The idea for the Grau Tropical Marine Reserve dates back to 2016. This 340 square nm zone, where the Equatorial and Humboldt currents converge, is home to more than 70 percent of the species found in Peru’s waters. However, its creation has stalled due to opposition from some fossil fuel companies, who fear losing their exploitation rights in 10 nearby oil lots.

When the Nasca Ridge reserve was created in June this year, it increased the protected proportion of Peru’s waters from 0.48 percent to 6.5 percent. The reserve covers some 18,000 square nm, including an underwater mountain range known as the Nasca Ridge, along which over 1,100 species have been recorded. Thirty-two of them are of commercial importance (including squid, perico, bonito, horse mackerel, blue shark, swordfish, yellowfin tuna and mackerel), and 30 of them – such as the blue whale and leatherback turtle – are classed by the IUCN (International Union for Conservation of Nature) as vulnerable or endangered. Forty-one percent of the fish and 46 percent of the invertebrates are endemic, meaning they are found nowhere else in the world.
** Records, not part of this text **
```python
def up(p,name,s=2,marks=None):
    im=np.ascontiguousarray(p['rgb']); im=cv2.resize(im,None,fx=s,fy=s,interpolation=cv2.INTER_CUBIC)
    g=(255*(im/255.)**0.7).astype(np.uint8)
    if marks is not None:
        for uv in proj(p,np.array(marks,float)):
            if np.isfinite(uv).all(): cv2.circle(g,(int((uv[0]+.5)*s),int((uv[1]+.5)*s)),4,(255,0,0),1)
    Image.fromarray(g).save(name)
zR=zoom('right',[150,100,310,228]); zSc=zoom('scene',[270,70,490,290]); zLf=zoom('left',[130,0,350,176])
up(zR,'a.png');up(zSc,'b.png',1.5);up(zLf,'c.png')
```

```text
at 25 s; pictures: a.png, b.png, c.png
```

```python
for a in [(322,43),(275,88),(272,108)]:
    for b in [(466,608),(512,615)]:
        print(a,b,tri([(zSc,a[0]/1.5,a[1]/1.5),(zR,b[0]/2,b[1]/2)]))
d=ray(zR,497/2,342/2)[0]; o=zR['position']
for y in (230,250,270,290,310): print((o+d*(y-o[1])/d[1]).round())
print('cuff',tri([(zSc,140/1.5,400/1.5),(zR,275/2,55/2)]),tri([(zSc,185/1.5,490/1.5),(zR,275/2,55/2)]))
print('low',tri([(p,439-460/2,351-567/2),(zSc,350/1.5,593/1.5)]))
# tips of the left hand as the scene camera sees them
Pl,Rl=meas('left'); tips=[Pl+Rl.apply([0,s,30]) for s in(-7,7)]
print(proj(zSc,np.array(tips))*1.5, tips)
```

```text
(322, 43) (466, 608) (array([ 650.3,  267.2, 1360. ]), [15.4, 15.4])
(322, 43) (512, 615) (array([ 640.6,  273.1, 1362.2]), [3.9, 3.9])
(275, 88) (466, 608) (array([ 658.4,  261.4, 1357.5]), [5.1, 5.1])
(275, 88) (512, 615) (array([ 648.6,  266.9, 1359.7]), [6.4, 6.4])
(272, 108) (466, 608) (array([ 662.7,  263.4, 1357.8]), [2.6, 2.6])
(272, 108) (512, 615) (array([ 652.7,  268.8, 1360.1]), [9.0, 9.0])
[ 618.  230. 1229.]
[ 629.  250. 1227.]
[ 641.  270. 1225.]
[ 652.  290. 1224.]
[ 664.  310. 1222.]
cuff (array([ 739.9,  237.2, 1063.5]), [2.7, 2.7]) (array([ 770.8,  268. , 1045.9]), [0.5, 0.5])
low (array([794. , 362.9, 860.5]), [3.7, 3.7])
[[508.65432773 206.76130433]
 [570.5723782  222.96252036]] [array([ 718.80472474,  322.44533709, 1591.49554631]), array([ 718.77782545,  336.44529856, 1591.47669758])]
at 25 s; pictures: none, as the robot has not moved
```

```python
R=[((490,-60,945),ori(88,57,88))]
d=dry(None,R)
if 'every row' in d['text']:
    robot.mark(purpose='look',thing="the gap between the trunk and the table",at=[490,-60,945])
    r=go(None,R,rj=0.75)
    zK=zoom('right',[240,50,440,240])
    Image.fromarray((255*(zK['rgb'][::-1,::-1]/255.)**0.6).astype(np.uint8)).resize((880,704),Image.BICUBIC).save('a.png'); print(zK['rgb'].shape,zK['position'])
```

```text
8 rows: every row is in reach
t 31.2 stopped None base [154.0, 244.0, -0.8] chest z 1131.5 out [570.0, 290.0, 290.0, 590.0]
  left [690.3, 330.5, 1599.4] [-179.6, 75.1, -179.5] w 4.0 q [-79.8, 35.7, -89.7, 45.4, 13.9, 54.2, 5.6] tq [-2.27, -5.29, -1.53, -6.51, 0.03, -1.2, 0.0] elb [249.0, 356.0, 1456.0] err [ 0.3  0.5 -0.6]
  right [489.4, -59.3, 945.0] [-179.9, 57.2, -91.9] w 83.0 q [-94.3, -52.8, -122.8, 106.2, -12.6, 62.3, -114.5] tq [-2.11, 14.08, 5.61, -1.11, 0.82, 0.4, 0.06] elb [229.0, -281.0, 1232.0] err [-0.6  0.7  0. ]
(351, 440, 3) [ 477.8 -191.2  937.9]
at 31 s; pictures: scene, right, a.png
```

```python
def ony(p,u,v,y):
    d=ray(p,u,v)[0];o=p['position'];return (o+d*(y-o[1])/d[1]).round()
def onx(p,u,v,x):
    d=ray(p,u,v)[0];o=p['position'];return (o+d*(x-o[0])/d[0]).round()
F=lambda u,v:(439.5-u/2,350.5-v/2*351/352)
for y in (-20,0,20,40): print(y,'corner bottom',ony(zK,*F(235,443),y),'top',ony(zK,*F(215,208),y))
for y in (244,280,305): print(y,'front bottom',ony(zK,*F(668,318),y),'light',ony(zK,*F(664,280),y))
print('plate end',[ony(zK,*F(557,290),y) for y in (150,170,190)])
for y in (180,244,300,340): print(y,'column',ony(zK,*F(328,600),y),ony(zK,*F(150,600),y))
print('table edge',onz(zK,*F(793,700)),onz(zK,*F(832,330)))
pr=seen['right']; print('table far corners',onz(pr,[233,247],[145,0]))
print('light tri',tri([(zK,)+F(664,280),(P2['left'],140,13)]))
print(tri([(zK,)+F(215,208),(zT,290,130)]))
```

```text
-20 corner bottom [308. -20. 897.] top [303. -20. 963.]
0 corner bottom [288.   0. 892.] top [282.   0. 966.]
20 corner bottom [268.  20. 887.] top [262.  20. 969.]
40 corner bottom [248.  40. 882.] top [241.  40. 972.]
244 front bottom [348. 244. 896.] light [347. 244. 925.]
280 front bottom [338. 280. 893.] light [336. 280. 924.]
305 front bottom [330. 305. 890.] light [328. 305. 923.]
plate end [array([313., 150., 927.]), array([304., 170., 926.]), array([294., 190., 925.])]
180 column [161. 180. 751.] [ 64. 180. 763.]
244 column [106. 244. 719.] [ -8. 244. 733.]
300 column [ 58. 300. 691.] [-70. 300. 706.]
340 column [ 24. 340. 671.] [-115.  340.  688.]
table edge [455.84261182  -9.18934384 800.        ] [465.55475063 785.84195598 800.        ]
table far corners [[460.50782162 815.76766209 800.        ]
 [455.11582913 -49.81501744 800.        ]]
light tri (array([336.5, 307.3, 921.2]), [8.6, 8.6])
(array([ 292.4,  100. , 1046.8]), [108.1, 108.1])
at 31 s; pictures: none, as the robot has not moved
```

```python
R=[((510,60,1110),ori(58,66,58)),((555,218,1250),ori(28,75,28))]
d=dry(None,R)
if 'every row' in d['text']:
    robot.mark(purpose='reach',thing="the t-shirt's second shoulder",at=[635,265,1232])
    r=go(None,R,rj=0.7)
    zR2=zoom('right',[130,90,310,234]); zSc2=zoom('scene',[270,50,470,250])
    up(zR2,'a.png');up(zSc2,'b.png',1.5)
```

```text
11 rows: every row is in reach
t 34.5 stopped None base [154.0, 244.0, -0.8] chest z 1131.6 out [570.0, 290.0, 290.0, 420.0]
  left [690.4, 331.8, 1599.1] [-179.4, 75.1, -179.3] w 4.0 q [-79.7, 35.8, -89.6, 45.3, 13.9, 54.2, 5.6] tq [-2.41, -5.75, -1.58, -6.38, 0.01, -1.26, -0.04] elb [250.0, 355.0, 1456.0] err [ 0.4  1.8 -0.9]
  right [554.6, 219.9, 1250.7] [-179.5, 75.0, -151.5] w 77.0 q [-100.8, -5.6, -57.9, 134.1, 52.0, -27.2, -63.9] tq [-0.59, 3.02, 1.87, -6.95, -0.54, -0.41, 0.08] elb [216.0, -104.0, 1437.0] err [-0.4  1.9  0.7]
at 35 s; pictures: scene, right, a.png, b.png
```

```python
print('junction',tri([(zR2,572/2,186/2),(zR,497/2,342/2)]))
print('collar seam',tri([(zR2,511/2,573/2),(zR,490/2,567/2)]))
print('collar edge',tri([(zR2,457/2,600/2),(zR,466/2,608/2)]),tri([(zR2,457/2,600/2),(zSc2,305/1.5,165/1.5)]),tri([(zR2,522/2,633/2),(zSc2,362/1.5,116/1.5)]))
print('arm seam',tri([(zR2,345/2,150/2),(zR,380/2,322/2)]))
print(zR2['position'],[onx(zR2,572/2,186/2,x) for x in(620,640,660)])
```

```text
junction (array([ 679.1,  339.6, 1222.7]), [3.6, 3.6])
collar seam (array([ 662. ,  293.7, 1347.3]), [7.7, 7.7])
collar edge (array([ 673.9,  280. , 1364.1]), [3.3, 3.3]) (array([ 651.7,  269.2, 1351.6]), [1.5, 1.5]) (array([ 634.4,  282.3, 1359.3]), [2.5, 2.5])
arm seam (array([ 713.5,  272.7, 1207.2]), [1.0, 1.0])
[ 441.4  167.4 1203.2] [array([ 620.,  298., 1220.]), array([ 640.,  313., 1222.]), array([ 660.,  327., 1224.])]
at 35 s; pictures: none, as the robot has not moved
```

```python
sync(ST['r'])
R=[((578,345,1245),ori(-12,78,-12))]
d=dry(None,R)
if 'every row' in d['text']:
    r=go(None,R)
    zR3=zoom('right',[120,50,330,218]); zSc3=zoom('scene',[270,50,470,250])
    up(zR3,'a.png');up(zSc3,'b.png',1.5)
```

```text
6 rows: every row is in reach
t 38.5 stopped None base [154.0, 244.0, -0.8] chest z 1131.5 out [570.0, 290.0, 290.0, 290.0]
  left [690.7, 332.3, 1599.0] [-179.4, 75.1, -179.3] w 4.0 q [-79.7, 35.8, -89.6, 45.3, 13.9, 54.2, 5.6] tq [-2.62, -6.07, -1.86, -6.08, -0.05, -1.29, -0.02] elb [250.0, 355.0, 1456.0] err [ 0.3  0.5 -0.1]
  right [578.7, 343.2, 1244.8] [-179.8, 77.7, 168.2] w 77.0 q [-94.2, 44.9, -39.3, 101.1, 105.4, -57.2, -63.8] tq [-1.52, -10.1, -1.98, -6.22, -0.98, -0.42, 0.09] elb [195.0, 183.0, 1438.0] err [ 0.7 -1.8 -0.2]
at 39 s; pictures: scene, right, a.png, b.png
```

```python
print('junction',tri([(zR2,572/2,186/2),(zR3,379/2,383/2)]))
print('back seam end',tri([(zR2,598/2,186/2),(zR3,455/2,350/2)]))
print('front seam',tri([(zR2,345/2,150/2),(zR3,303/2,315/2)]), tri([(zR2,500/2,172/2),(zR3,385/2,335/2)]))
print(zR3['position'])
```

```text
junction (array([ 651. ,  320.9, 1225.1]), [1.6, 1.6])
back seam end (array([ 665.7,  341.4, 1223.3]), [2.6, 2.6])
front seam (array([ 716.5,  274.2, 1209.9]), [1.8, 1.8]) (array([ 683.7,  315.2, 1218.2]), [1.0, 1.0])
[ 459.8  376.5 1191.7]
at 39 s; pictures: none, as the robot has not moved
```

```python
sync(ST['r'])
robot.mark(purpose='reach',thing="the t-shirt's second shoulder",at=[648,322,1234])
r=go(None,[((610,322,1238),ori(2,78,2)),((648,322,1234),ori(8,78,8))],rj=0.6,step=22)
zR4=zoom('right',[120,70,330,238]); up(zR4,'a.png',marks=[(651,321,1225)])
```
It is also a transit point in the long migrations of some species such as the humpback whale, and is home to deep-sea life such as cold-water corals and cod.

So there were clearly good reasons to create the park, but ensuring it effectively protects wildlife is another matter. “Peru had no protected areas in the sea, the Nasca Ridge National Reserve is the first,” says Fabiola Muñoz, the country’s former environment minister. “However, part of the problem of conceptualising or creating these protected areas has to do with the fact that there are other uses. We still haven’t incorporated this idea of multiple uses of the territory that collaborate with each other and don’t compete with each other.”

A paper park?

The Nasca Ridge is one of the two most recently established marine protected areas in Latin America, the other being Panama’s Coiba Mountain Range Marine Protected Area.

While Coiba is seen as a great achievement, protecting 30 percent of Panama’s waters – an area almost the same size as Panama’s mainland – the Peruvian reserve has attracted heavy criticism. Unlike other marine reserves – where all resource extraction is normally prohibited – fishing activities are still allowed in the Nasca Ridge reserve, as long as they do not impact natural areas such as the seamounts.

According to the environmental organisation Oceana, fishing permits have been given at the request of the National Fisheries Society (SNP) and the National Society of Industries of Peru.

“For a long time, industrial fishing has coexisted, and will continue to coexist, peacefully with nature,” says SNP president Cayetana Aljovín.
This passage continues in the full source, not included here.